Doppelmoral des Westens

Andererseits gibt es auch viele, die den Boykott-Aufruf scharf kritisieren und sich über die Doppelmoral des Westens beklagen. Die pro-europäische ukrainische Tageszeitung "Den" schreibt von einem "Informationskampf gegen die Ukraine", den westliche Medien führten. Die Zeitung zitiert einen Tweet von Stefan Füle, EU-Kommissar für Erweiterung und Europäische Nachbarschaftspolitik: "Die EM wird ein Fenster sein, durch das Europa nicht nur sehen kann, wie in der Ukraine Fußball gespielt wird, sondern auch, ob Kiew nach europäischen Regeln und Standards spielt." Das kommentiert die Zeitung mit den Worten: "Es scheint, dass jemand dieses Fenster gründlich zu verdunkeln versucht. Es gibt so viele negative Nachrichten, und längst nicht alle sind glaubwürdig."

Konstantin Bondarenko, ein der regierenden "Partei der Regionen" nahestehender politischer Kommentator, schreibt in der Ukrainska Prawda: "Die Boykotte der Olympischen Spielen seit 1920 haben immer wieder gezeigt, dass dieses Druckmittel bei politischen Themen wirkungslos ist. Und es ist hässlich, wenn der Sport mit der großen Politik vermengt wird. Der Sport soll zusammen führen, nicht trennen." Bondarenko glaubt, dass sich Janukowitsch nicht davon beeindrucken lassen wird, sollten Angela Merkel und Manuel Barroso der EM fernblieben. Man müsse ruhig miteinander reden und die Probleme gemeinsam lösen. Bondarenko kritisiert Deutschland auch für seine Doppelmoral - denn es will 2014 an den Olympischen Winterspielen in Russland teilnehmen, obwohl dort der frühere Oligarch Mikhail Chodorkowsky noch immer in Haft sitzt. "Das wirft die Frage auf, ob Angela Merkel auch darauf verzichten wird, die Winterspiele in Sotschi zu besuchen. Es scheint mir, dass ihre Position bezüglich Chodorkowski nicht so kategorisch ist." Nach Ansicht Bondarenkos werden Kiew und Moskau aufgrund dieser Probleme sogar noch näher zusammenrücken.
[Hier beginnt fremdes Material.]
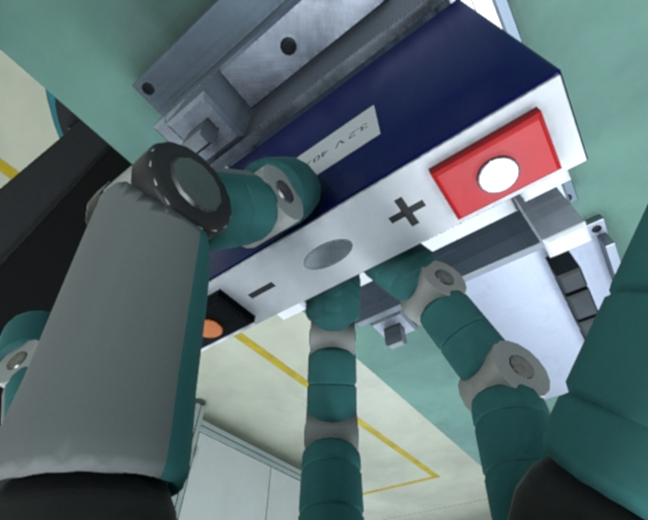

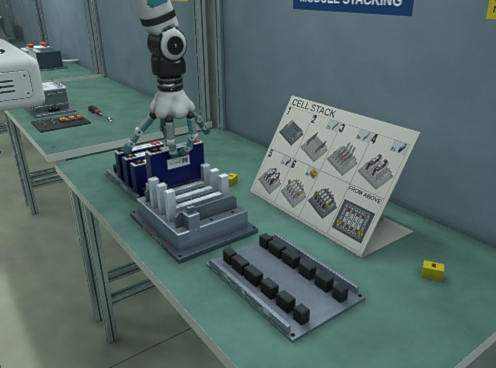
Verlierer: das Volk Einige sind auch der Meinung, dass andere Länder keinen Anspruch hätten, sich in die inneren Angelegenheiten der Ukraine zu einmischen. Bloggerin Julia Borschewskaja schreibt in der populärsten ukrainischen Online-Zeitung "Korrespondent.net": "Ukrainer haben eine perverse Liebe für die Demütigung ihres Landes. Ich finde, wir sollten Ausländern klar machen, dass wir uns um unsere Skandale schon selber kümmern."
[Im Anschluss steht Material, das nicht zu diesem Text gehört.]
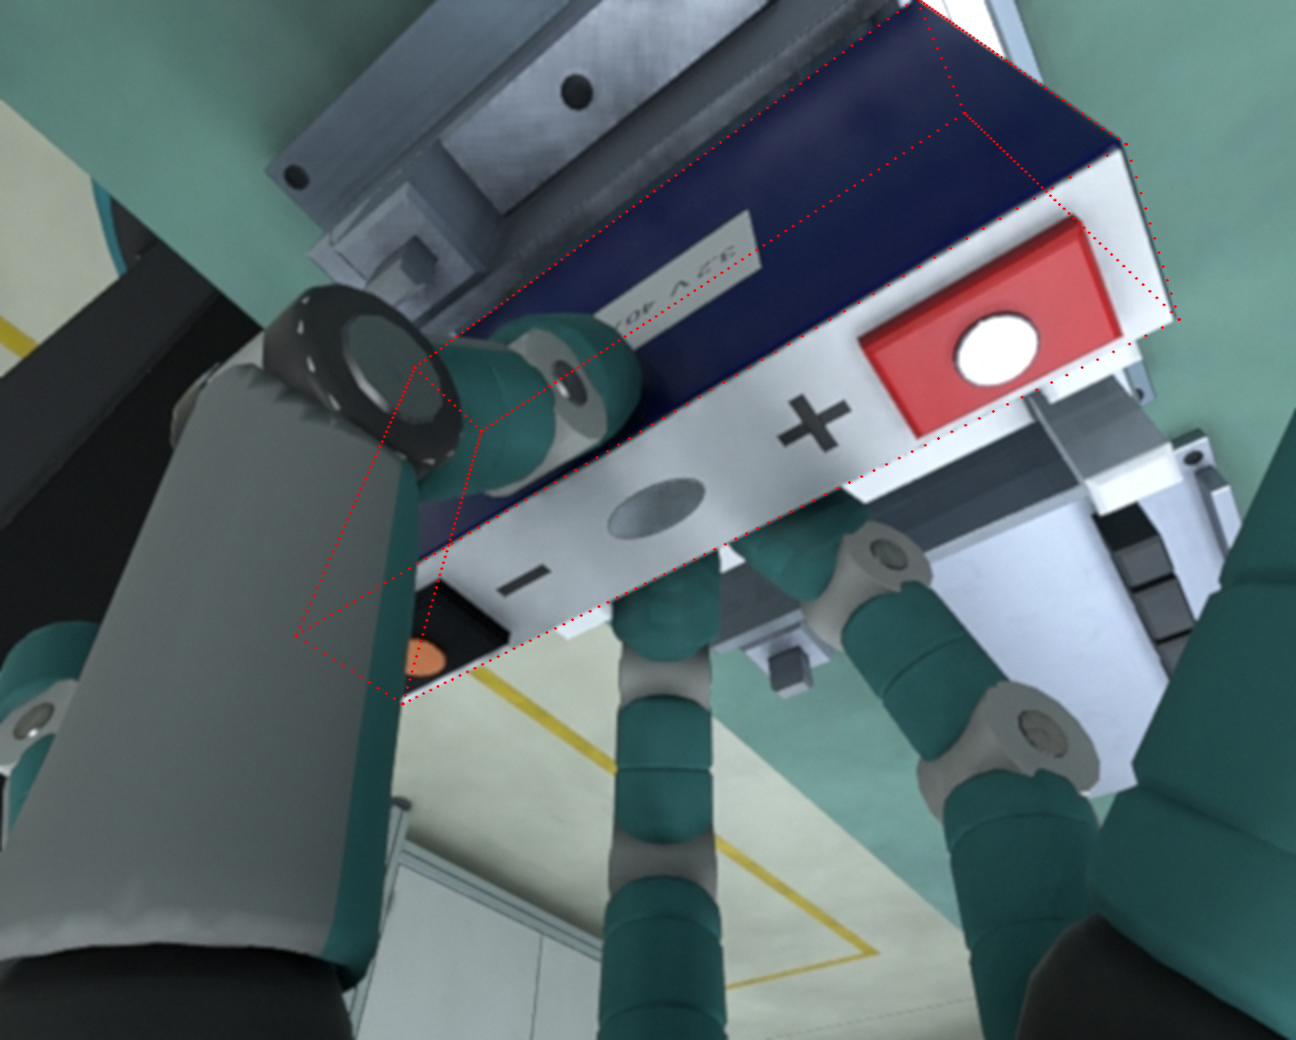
Die Hauptverlierer des Boykottes könnte ohnehin die einfache Bevölkerung ausfallen. "Gott sei Dank, dass nur Politiker darüber nachdenken, die Meisterschaft zu boykottieren ", sagt Galina Fedorchenko, Einwohnerin Kiews, zu stern.de: "Die Ukrainer hoffen auf Gäste und Gewinn. Sie haben in viele Projekte investiert, in Restaurants und Hotels. Manche haben speziell wegen der EM die englische Sprache gelernt. Es wäre bitter schade, wenn alles ausfallen würde." Der Kiewer Jurij Sadowskij vertritt eine ähnliche Meinung. Er sagt, der Boykott würde die einfachen Ukrainern beleidigen: "Sie zielen auf dem Land, aber schlagen die Menschen. Warum können die Politiker nicht Gespräche führen und warum müssen die Ukrainer leiden?"